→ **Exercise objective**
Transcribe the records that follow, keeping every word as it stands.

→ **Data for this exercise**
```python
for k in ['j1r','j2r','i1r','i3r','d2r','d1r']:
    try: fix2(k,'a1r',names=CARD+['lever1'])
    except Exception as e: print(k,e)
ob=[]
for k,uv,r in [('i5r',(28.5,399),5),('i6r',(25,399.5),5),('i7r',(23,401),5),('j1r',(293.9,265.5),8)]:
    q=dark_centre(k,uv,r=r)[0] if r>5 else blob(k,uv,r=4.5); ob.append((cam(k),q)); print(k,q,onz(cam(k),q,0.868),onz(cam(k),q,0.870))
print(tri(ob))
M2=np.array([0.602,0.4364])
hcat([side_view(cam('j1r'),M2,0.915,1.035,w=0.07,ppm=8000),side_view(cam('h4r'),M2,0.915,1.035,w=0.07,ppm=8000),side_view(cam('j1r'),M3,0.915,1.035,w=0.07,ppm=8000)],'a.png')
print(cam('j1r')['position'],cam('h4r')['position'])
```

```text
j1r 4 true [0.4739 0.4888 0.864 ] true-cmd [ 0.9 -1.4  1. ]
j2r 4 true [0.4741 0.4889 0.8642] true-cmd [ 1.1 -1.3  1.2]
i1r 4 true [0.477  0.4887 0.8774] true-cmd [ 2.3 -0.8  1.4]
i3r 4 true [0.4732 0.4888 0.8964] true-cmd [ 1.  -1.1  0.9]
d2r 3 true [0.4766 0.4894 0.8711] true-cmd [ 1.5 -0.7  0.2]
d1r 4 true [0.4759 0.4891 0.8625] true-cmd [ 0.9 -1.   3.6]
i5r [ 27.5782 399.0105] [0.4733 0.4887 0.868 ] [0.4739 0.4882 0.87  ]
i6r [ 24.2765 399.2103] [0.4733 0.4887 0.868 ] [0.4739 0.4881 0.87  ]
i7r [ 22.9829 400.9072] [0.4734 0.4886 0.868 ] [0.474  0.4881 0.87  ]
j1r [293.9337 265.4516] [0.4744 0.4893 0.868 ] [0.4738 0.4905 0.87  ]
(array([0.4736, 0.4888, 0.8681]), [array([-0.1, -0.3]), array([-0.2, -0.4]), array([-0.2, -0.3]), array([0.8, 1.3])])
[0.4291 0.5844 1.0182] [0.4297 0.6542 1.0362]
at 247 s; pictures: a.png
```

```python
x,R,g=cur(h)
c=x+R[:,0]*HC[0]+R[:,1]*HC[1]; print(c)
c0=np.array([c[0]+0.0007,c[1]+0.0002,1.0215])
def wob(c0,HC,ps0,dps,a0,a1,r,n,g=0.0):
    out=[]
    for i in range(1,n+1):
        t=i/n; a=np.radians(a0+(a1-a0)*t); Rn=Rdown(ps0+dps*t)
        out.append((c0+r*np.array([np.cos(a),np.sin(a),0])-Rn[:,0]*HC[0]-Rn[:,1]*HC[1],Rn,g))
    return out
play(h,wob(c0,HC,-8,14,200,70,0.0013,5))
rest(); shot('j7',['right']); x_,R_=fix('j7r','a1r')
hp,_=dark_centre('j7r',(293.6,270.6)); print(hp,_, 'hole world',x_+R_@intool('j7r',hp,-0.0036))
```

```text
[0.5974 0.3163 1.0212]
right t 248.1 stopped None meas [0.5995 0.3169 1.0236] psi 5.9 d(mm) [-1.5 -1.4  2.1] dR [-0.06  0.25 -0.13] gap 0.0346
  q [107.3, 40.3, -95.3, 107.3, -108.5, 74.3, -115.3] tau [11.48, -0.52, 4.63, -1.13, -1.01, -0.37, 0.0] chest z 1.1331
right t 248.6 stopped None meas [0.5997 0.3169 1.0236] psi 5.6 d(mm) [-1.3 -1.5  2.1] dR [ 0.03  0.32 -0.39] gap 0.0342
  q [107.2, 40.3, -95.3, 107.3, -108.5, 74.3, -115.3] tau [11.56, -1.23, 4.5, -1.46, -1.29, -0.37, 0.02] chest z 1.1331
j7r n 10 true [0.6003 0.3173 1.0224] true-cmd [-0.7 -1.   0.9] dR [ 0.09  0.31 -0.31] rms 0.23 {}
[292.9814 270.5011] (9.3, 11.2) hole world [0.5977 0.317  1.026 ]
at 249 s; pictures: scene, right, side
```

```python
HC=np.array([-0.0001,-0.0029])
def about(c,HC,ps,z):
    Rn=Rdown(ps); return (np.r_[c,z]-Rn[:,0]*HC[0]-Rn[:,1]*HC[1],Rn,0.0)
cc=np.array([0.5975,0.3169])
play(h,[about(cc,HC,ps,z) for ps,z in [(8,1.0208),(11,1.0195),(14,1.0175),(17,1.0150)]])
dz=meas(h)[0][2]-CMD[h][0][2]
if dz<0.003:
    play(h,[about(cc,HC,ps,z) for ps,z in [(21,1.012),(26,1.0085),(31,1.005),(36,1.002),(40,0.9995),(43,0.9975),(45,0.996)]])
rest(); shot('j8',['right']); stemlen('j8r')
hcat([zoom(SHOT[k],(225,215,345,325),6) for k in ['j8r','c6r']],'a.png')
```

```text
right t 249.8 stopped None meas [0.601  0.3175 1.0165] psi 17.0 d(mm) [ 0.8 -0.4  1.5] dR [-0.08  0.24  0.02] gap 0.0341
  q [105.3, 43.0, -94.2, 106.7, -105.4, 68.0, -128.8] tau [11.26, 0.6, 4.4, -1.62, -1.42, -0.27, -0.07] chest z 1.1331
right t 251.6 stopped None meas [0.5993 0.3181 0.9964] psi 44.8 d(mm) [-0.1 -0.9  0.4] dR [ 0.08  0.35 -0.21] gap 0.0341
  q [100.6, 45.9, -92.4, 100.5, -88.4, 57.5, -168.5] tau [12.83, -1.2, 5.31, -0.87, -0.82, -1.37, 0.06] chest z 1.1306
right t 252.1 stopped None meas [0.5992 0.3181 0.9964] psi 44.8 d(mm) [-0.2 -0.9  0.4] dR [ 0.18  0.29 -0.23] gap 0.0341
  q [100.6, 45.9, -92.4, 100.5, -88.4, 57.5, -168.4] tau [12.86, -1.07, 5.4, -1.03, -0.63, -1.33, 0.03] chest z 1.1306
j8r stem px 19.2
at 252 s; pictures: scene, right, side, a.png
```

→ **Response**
```python
for k in ['j1r','j2r','i1r','i3r','d2r','d1r']:
    try: fix2(k,'a1r',names=CARD+['lever1'])
    except Exception as e: print(k,e)
ob=[]
for k,uv,r in [('i5r',(28.5,399),5),('i6r',(25,399.5),5),('i7r',(23,401),5),('j1r',(293.9,265.5),8)]:
    q=dark_centre(k,uv,r=r)[0] if r>5 else blob(k,uv,r=4.5); ob.append((cam(k),q)); print(k,q,onz(cam(k),q,0.868),onz(cam(k),q,0.870))
print(tri(ob))
M2=np.array([0.602,0.4364])
hcat([side_view(cam('j1r'),M2,0.915,1.035,w=0.07,ppm=8000),side_view(cam('h4r'),M2,0.915,1.035,w=0.07,ppm=8000),side_view(cam('j1r'),M3,0.915,1.035,w=0.07,ppm=8000)],'a.png')
print(cam('j1r')['position'],cam('h4r')['position'])
```

```text
j1r 4 true [0.4739 0.4888 0.864 ] true-cmd [ 0.9 -1.4  1. ]
j2r 4 true [0.4741 0.4889 0.8642] true-cmd [ 1.1 -1.3  1.2]
i1r 4 true [0.477  0.4887 0.8774] true-cmd [ 2.3 -0.8  1.4]
i3r 4 true [0.4732 0.4888 0.8964] true-cmd [ 1.  -1.1  0.9]
d2r 3 true [0.4766 0.4894 0.8711] true-cmd [ 1.5 -0.7  0.2]
d1r 4 true [0.4759 0.4891 0.8625] true-cmd [ 0.9 -1.   3.6]
i5r [ 27.5782 399.0105] [0.4733 0.4887 0.868 ] [0.4739 0.4882 0.87  ]
i6r [ 24.2765 399.2103] [0.4733 0.4887 0.868 ] [0.4739 0.4881 0.87  ]
i7r [ 22.9829 400.9072] [0.4734 0.4886 0.868 ] [0.474  0.4881 0.87  ]
j1r [293.9337 265.4516] [0.4744 0.4893 0.868 ] [0.4738 0.4905 0.87  ]
(array([0.4736, 0.4888, 0.8681]), [array([-0.1, -0.3]), array([-0.2, -0.4]), array([-0.2, -0.3]), array([0.8, 1.3])])
[0.4291 0.5844 1.0182] [0.4297 0.6542 1.0362]
at 247 s; pictures: a.png
```

```python
x,R,g=cur(h)
c=x+R[:,0]*HC[0]+R[:,1]*HC[1]; print(c)
c0=np.array([c[0]+0.0007,c[1]+0.0002,1.0215])
def wob(c0,HC,ps0,dps,a0,a1,r,n,g=0.0):
    out=[]
    for i in range(1,n+1):
        t=i/n; a=np.radians(a0+(a1-a0)*t); Rn=Rdown(ps0+dps*t)
        out.append((c0+r*np.array([np.cos(a),np.sin(a),0])-Rn[:,0]*HC[0]-Rn[:,1]*HC[1],Rn,g))
    return out
play(h,wob(c0,HC,-8,14,200,70,0.0013,5))
rest(); shot('j7',['right']); x_,R_=fix('j7r','a1r')
hp,_=dark_centre('j7r',(293.6,270.6)); print(hp,_, 'hole world',x_+R_@intool('j7r',hp,-0.0036))
```

```text
[0.5974 0.3163 1.0212]
right t 248.1 stopped None meas [0.5995 0.3169 1.0236] psi 5.9 d(mm) [-1.5 -1.4  2.1] dR [-0.06  0.25 -0.13] gap 0.0346
  q [107.3, 40.3, -95.3, 107.3, -108.5, 74.3, -115.3] tau [11.48, -0.52, 4.63, -1.13, -1.01, -0.37, 0.0] chest z 1.1331
right t 248.6 stopped None meas [0.5997 0.3169 1.0236] psi 5.6 d(mm) [-1.3 -1.5  2.1] dR [ 0.03  0.32 -0.39] gap 0.0342
  q [107.2, 40.3, -95.3, 107.3, -108.5, 74.3, -115.3] tau [11.56, -1.23, 4.5, -1.46, -1.29, -0.37, 0.02] chest z 1.1331
j7r n 10 true [0.6003 0.3173 1.0224] true-cmd [-0.7 -1.   0.9] dR [ 0.09  0.31 -0.31] rms 0.23 {}
[292.9814 270.5011] (9.3, 11.2) hole world [0.5977 0.317  1.026 ]
at 249 s; pictures: scene, right, side
```

```python
HC=np.array([-0.0001,-0.0029])
def about(c,HC,ps,z):
    Rn=Rdown(ps); return (np.r_[c,z]-Rn[:,0]*HC[0]-Rn[:,1]*HC[1],Rn,0.0)
cc=np.array([0.5975,0.3169])
play(h,[about(cc,HC,ps,z) for ps,z in [(8,1.0208),(11,1.0195),(14,1.0175),(17,1.0150)]])
dz=meas(h)[0][2]-CMD[h][0][2]
if dz<0.003:
    play(h,[about(cc,HC,ps,z) for ps,z in [(21,1.012),(26,1.0085),(31,1.005),(36,1.002),(40,0.9995),(43,0.9975),(45,0.996)]])
rest(); shot('j8',['right']); stemlen('j8r')
hcat([zoom(SHOT[k],(225,215,345,325),6) for k in ['j8r','c6r']],'a.png')
```

```text
right t 249.8 stopped None meas [0.601  0.3175 1.0165] psi 17.0 d(mm) [ 0.8 -0.4  1.5] dR [-0.08  0.24  0.02] gap 0.0341
  q [105.3, 43.0, -94.2, 106.7, -105.4, 68.0, -128.8] tau [11.26, 0.6, 4.4, -1.62, -1.42, -0.27, -0.07] chest z 1.1331
right t 251.6 stopped None meas [0.5993 0.3181 0.9964] psi 44.8 d(mm) [-0.1 -0.9  0.4] dR [ 0.08  0.35 -0.21] gap 0.0341
  q [100.6, 45.9, -92.4, 100.5, -88.4, 57.5, -168.5] tau [12.83, -1.2, 5.31, -0.87, -0.82, -1.37, 0.06] chest z 1.1306
right t 252.1 stopped None meas [0.5992 0.3181 0.9964] psi 44.8 d(mm) [-0.2 -0.9  0.4] dR [ 0.18  0.29 -0.23] gap 0.0341
  q [100.6, 45.9, -92.4, 100.5, -88.4, 57.5, -168.4] tau [12.86, -1.07, 5.4, -1.03, -0.63, -1.33, 0.03] chest z 1.1306
j8r stem px 19.2
at 252 s; pictures: scene, right, side, a.png
```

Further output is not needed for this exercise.